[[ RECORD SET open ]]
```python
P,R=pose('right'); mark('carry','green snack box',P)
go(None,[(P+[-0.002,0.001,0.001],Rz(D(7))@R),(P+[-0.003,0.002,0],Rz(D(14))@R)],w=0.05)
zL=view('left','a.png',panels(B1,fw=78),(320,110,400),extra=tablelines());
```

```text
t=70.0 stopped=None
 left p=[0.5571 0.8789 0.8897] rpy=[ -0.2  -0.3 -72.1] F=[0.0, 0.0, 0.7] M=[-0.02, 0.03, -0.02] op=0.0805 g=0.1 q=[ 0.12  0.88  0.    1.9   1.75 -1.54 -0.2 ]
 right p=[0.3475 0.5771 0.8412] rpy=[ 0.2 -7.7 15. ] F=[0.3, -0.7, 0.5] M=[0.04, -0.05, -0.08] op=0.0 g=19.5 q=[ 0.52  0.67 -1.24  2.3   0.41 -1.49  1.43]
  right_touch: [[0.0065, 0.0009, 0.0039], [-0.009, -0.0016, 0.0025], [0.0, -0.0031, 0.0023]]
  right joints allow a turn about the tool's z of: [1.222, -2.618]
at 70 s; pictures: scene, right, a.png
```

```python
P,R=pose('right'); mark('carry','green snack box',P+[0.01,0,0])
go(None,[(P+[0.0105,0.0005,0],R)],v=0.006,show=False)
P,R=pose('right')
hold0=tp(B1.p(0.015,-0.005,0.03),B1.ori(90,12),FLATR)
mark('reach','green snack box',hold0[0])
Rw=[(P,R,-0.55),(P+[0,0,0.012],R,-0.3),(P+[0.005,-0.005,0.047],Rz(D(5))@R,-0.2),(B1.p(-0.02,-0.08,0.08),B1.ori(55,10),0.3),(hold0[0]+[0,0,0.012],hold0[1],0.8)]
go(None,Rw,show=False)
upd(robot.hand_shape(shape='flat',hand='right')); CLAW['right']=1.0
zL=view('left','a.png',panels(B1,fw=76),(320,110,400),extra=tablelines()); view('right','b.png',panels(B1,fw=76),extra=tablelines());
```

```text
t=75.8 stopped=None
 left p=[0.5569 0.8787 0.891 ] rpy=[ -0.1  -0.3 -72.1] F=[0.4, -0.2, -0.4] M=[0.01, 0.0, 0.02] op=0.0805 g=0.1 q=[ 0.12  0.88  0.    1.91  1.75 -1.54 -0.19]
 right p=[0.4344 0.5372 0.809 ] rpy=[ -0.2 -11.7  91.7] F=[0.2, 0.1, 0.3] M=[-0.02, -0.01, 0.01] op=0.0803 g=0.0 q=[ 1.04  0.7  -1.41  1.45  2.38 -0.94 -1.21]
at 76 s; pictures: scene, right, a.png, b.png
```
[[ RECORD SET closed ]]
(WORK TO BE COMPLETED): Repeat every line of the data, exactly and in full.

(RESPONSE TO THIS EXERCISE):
```python
P,R=pose('right'); mark('carry','green snack box',P)
go(None,[(P+[-0.002,0.001,0.001],Rz(D(7))@R),(P+[-0.003,0.002,0],Rz(D(14))@R)],w=0.05)
zL=view('left','a.png',panels(B1,fw=78),(320,110,400),extra=tablelines());
```

```text
t=70.0 stopped=None
 left p=[0.5571 0.8789 0.8897] rpy=[ -0.2  -0.3 -72.1] F=[0.0, 0.0, 0.7] M=[-0.02, 0.03, -0.02] op=0.0805 g=0.1 q=[ 0.12  0.88  0.    1.9   1.75 -1.54 -0.2 ]
 right p=[0.3475 0.5771 0.8412] rpy=[ 0.2 -7.7 15. ] F=[0.3, -0.7, 0.5] M=[0.04, -0.05, -0.08] op=0.0 g=19.5 q=[ 0.52  0.67 -1.24  2.3   0.41 -1.49  1.43]
  right_touch: [[0.0065, 0.0009, 0.0039], [-0.009, -0.0016, 0.0025], [0.0, -0.0031, 0.0023]]
  right joints allow a turn about the tool's z of: [1.222, -2.618]
at 70 s; pictures: scene, right, a.png
```

```python
P,R=pose('right'); mark('carry','green snack box',P+[0.01,0,0])
go(None,[(P+[0.0105,0.0005,0],R)],v=0.006,show=False)
P,R=pose('right')
hold0=tp(B1.p(0.015,-0.005,0.03),B1.ori(90,12),FLATR)
mark('reach','green snack box',hold0[0])
Rw=[(P,R,-0.55),(P+[0,0,0.012],R,-0.3),(P+[0.005,-0.005,0.047],Rz(D(5))@R,-0.2),(B1.p(-0.02,-0.08,0.08),B1.ori(55,10),0.3),(hold0[0]+[0,0,0.012],hold0[1],0.8)]
go(None,Rw,show=False)
upd(robot.hand_shape(shape='flat',hand='right')); CLAW['right']=1.0
zL=view('left','a.png',panels(B1,fw=76),(320,110,400),extra=tablelines()); view('right','b.png',panels(B1,fw=76),extra=tablelines());
```

```text
t=75.8 stopped=None
 left p=[0.5569 0.8787 0.891 ] rpy=[ -0.1  -0.3 -72.1] F=[0.4, -0.2, -0.4] M=[0.01, 0.0, 0.02] op=0.0805 g=0.1 q=[ 0.12  0.88  0.    1.91  1.75 -1.54 -0.19]
 right p=[0.4344 0.5372 0.809 ] rpy=[ -0.2 -11.7  91.7] F=[0.2, 0.1, 0.3] M=[-0.02, -0.01, 0.01] op=0.0803 g=0.0 q=[ 1.04  0.7  -1.41  1.45  2.38 -0.94 -1.21]
at 76 s; pictures: scene, right, a.png, b.png
```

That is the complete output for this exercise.